I started investigating methods to find transient sources in the output of the pipeline. One can divide such methods into two main groups, based on the starting point:
However, objects which appear in a SINGLE IMAGE will not be in this dataset.
Moreover, the ensemble is created for one "chunk" of images at a time (each chunk is up to 360 consecutive images). If an object appears near the end of chunk N, and into the beginning of chunk N+1, those appearances will not be connected by this method (without extra work afterward).
One can read information from one image's detections at a time, but one will then have to do extra work to figure out if a particular object was detected only once, or twice, or three times ...
This note discusses a method which falls in the first category: it is based on ensemble output. I have not (yet) created a method of the second type.
The following are the conditions an object must meet in order to be classified as a "transient" by my software. Most of the following tests include parameters than may easily be changed; running the tests on the pipeline output takes only a minute or so for a full night's measurements of one chip, so one can quickly change a test and see the results.
First, a quick list of tests; then, we'll explain each one.
Okay, let's go over each test in some detail.
min_det ≤ number of detections ≤ max_det
ensemble mag ≤ limiting_mag + mag_extra
An example will make the following discussion clear. Suppose that a faint object appears in some of a set of 10 images:
image index 1 2 3 4 5 6 7 8 9 10 --------------------------------------- object appears no no yes yes no yes no yes no no
In this example, the object appears in 4 images, spread out over a span of 6 images (starting in 3, ending in 8).
We can define this idea as follows:
let first_det = image index of first detection let last_det = image index of last detection this_window = (last_det - first_det) + 1So in this case, this_window = 6.
We then define
max_window = number_of_detections + window_extra
and then set a condition for transients:
this_window ≤ max_window
In this case, the object is detected 4 times. If we set window_extra = 0, that means that all of the detections must be consecutive. That would cause this object to fail the test.
On the other hand, if we set window_extra = 3, we allow the object to be undetected in up to 3 images interspersed with the detections. In this case, that would yield the condition
(this_window = 6) ≤ (max_window = 4 + 3 = 7)
and so this candidate would pass the test and be counted as a transient.
closest_neightbor ≥ min_permitted_distance
distance from border ≥ border_width
Since each image has an active, on-sky area which is roughly 1140-by-2008 pixels, this small region around the edge is only a tiny fraction of the area of each image.
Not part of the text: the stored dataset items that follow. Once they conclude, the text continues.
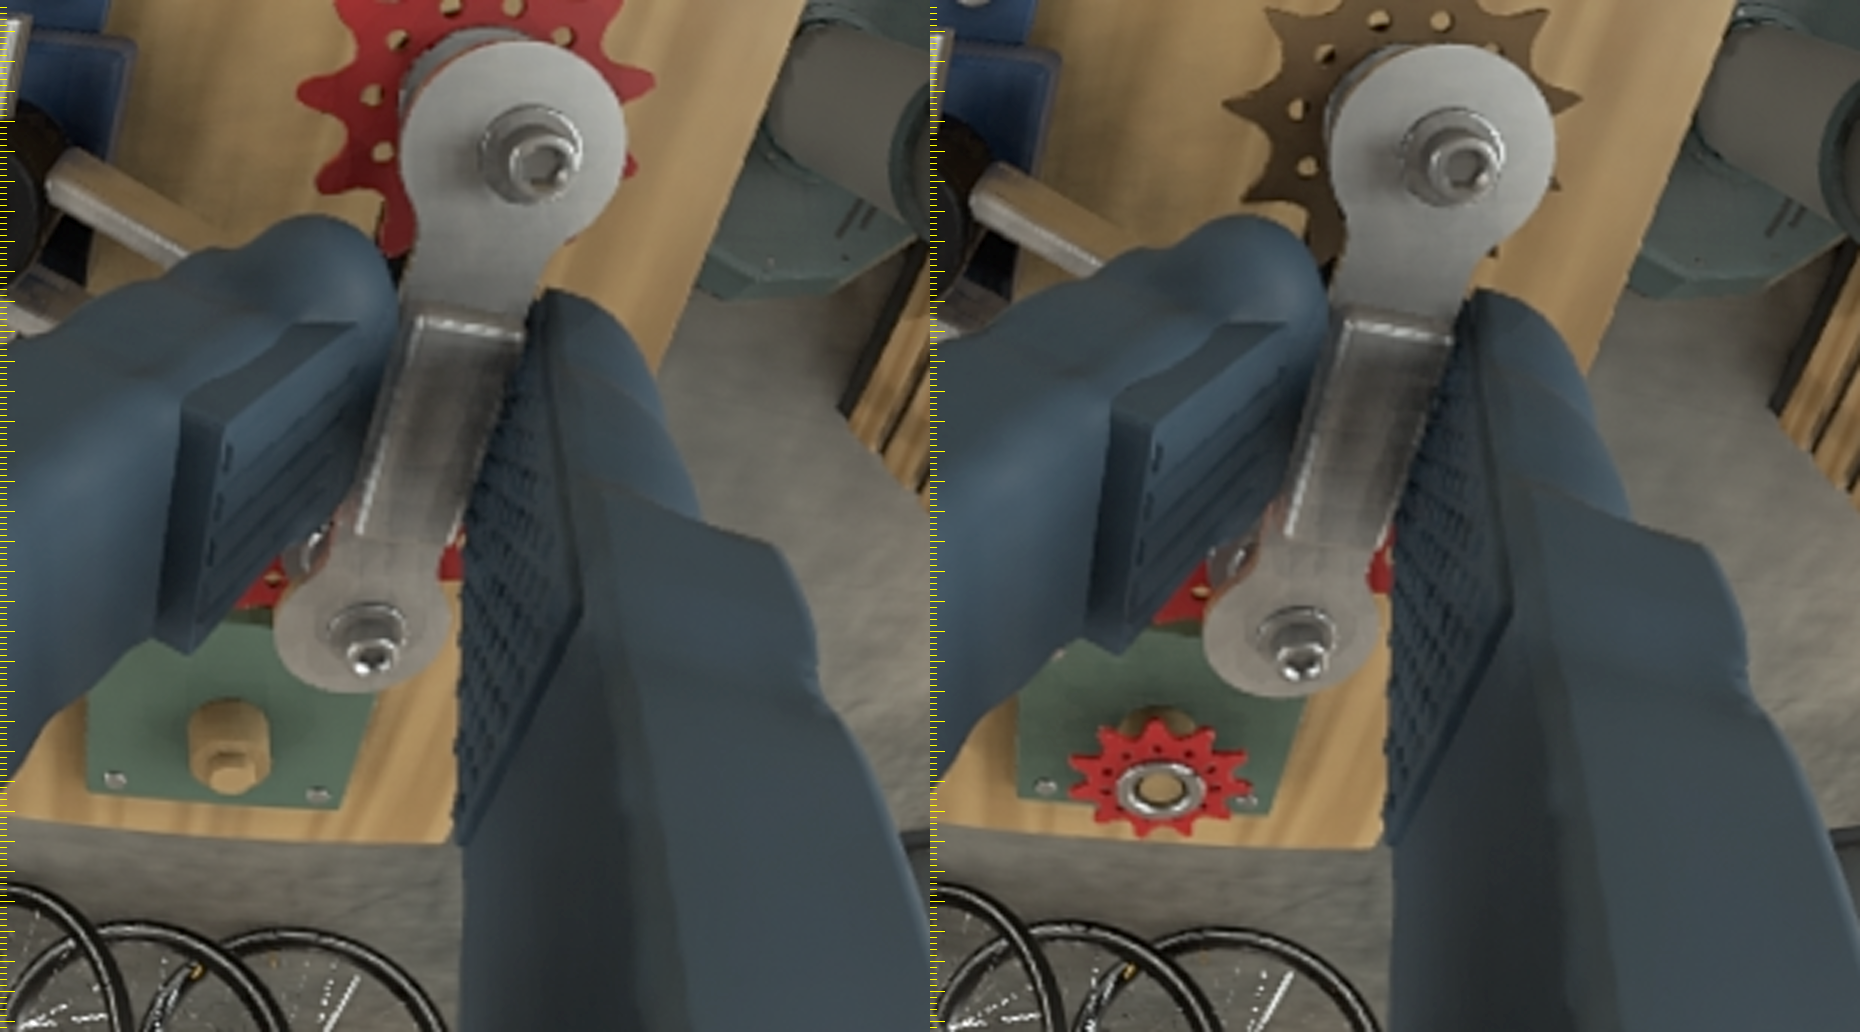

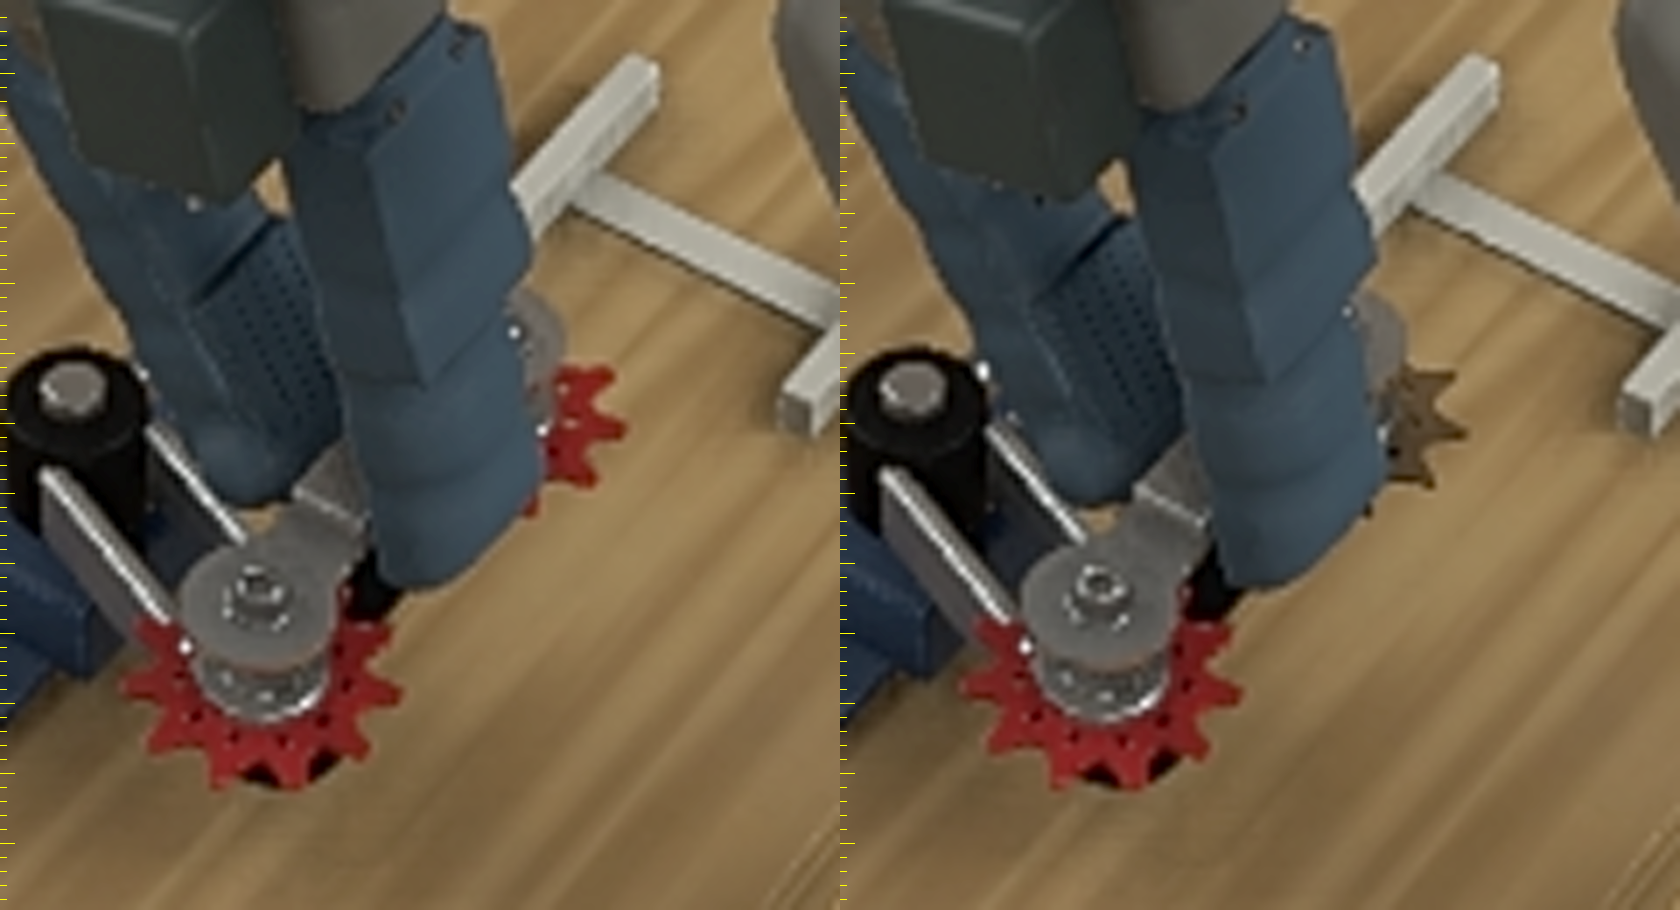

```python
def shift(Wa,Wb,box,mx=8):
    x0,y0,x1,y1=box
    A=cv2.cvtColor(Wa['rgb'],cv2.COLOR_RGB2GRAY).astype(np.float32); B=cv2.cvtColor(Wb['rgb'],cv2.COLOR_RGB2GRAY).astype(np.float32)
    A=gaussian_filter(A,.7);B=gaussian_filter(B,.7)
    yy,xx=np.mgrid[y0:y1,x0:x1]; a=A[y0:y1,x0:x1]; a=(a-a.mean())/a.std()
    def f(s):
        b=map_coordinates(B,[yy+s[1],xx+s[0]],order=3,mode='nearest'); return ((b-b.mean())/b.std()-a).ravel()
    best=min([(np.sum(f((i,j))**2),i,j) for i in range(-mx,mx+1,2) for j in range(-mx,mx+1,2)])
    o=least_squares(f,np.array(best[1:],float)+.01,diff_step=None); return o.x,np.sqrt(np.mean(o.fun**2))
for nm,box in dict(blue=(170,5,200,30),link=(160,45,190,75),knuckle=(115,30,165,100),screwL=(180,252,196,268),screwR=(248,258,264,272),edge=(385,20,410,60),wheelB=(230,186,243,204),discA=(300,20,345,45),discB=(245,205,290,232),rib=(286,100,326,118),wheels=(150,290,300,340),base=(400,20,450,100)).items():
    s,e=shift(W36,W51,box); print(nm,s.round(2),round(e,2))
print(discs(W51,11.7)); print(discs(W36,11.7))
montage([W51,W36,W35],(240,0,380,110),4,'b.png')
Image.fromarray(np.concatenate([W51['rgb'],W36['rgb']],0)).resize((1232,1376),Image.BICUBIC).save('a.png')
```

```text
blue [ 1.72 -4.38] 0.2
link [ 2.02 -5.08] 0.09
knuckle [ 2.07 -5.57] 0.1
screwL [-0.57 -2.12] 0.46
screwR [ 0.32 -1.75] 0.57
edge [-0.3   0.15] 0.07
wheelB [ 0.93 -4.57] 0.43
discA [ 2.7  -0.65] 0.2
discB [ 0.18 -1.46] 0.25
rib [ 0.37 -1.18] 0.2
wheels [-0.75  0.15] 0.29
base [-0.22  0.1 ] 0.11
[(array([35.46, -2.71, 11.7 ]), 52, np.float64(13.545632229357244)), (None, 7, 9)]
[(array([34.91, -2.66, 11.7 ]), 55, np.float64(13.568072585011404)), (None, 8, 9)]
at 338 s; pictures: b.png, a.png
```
With the current values, roughly 1/36 = 0.027 of each image is discarded.
I ran the pipeline on all images taken with chip 0, on the night of 2016 Apr 11 = 20160411. The images cover the following range:
TMPM 0108830 starting JD 2457489.999 TMPM 0110880 ending JD 2457490.247
Thus, roughly 0.25 of a day, or about 6 hours. Some chunks of data (each chunk is about 3 minutes) have few or no good images, so the total "good" observational duration is somewhat less.
Using the tests described above, with the conditions
I found a total of one (1) candidate. Below is some information about this candidate, which is computed automatically by the transient-finding routine.
chunk 0109870 RA = 192.45738 Dec = -16.38340 mag = 15.924 ndet = 3 first appears in image index 120 last appears in image index 122
This appears to be coincident with USNO-B1.0 0736-0258873, a star with mag B = 16.7, R = 15.5. So, clearly, a non-transient source. The agreement between the pipeline's measurement of magnitude and that suggested by USNO B1.0 is nice.
Below are images of the object, starting in image 119 (one frame BEFORE the first detection) and ending in image 123 (one frame AFTER the last detection).
As you can see, this is a real star, which is present both before the first detection by the pipeline, and after the last detection by the pipeline. It appears to me that either cosmic rays, a hot pixel, or three consecutive noise peaks caused the object to become just bright enough to exceed the threshold for detection on three consecutive images.
I tried changing the parameter min_det from 3 to 2. The number of transient candidates increased from 1 to 112! What happened?
It turned out that in one of the chunks during this run, chunk 0109290, contains just two good images. That means that every ordinary star detected in that chunk has exactly 2 detections. Hence, all the ordinary stars were flagged as "transients" in that chunk.